La création du parc des sports

Le 2 juillet 1909 un rapport au conseil municipal lu par M. Roussel signale le fait qu’un terrain de 27 hectares situé au pont rouge doit être mis en vente à approximativement 1 franc le mètre carré. L’occasion d’acquérir ce terrain ne devrait pas être négligée par la municipalité, qui pourrait y construire un nouveau cimetière et y déplacer l’abattoir. La municipalité ne pouvant pas se permettre d’effectuer un emprunt, il préconise l’achat du terrain par les hospices qui pourraient le revendre à la commune le jour où celle-ci en aurait besoin.
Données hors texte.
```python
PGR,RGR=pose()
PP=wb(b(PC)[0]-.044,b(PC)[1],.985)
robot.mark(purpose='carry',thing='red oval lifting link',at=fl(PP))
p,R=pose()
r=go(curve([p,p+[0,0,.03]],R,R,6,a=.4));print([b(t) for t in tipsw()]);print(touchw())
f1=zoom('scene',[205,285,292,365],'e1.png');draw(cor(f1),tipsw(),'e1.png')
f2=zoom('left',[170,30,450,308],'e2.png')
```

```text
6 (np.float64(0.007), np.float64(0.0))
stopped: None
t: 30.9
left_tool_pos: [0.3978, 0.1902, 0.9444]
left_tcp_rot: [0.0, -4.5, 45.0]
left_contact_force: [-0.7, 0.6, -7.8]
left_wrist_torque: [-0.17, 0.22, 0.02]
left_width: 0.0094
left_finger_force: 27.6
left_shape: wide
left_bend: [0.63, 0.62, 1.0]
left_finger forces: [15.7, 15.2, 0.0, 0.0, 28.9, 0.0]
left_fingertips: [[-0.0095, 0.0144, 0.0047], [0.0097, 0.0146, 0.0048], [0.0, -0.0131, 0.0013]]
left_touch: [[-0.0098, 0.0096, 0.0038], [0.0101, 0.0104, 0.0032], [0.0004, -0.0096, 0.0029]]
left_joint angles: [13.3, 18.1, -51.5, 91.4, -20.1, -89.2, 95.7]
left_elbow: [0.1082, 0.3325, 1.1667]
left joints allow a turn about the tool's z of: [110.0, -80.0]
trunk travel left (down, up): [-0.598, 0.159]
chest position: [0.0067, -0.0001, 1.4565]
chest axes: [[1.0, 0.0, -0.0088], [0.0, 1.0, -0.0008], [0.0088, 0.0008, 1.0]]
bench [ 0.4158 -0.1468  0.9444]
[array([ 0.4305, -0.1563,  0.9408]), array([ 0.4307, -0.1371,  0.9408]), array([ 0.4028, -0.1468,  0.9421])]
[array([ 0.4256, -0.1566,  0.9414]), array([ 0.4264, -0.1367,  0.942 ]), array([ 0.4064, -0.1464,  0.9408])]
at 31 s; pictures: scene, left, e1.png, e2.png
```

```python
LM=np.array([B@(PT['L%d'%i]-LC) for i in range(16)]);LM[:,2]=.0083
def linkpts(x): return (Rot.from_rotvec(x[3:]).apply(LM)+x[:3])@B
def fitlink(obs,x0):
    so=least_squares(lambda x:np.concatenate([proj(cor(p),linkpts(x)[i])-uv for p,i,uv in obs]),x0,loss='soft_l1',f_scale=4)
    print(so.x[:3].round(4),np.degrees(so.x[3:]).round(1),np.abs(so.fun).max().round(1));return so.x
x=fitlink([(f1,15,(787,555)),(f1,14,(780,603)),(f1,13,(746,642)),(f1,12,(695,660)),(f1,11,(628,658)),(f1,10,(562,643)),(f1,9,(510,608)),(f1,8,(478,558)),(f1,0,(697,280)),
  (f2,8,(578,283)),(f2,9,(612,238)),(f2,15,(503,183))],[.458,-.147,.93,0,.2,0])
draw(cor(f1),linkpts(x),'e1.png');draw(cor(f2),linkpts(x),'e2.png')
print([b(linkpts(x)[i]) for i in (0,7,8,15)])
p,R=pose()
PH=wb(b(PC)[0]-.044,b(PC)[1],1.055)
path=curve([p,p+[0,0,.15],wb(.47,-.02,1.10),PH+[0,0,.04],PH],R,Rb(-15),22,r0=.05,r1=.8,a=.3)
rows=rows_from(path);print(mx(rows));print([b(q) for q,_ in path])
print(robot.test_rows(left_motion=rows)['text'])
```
Les hospices se portent donc acquéreurs de ces terres dépendant des fermes de l’Espierre et de Maufait.

La même année, lors d’un autre conseil municipal, le rapporteur insiste sur la nécessité de la création d’un parc des sports, qui pourrait se situer le long de la rue de Lannoy sur des terrains dépendant de la ferme de l’Espierre et appartenant aux Hospices. On évalue la dépense à 200 000 francs dont 80 pour l’achat du terrain. Les finances publiques ne permettant pas cette dépense, le rapporteur envisage la location du terrain aux hospices. On prévoit de créer des terrains de football, une piste de course à pied des installations d’athlétisme, des bureaux, salle de réunion, conciergerie, des vestiaires et salle de douche, des tribunes de 100 mètres de long, ainsi qu’une « porte monumentale d’un aspect décoratif aussi satisfaisant que possible… » Le projet est retardé par la guerre.

Document médiathèque de Roubaix

Un plan de 1923 recense les propriétaires des terrains. La plus grosse part appartient aux hospices qui possède également les bâtiments de la ferme de l’Espierre. Ces terrains s’étendent également de l’autre côté de la voie ferrée. Quelques autres propriétaires se partagent des terrains de taille plus modeste le long de l’avenue Salengro.

 En 1924, on procède à l’achat de ces parcelles à M. Deroubaix-Despelchin, Mme Veuve Derache-Bonte, la société des terres de Maufait, et M. Henri Catteau.

Les travaux démarrent en mars 1929. Le journal de Roubaix, dans une édition du mois d’août 1930 évoque une ouverture prochaine des installations. Le parc municipal des sports couvre huit hectares. L’architecte en est Jacques Greber, à qui on doit également les plans de l’école de plein-air.

Photo Journal de Roubaix

 A droite de l’entrée, une salle de gymnastique avec, en galerie, une piste permettant l’entraînement à la course à pied par mauvais temps. A gauche, un café-restaurant, l’habitation du concierge et les bureaux de l’administration. Au fond, deux terrains de tennis grillagés et un terrain d’honneur de deux hectares. Les tribunes abritent des vestiaires et des douches. On draine pour assécher les terrains argileux. Les eaux sont réunies dans un unique collecteur.

Document médiathèque de Roubaix

 Ces installations ne tarderont pas à être mises à la disposition des sportifs roubaisiens.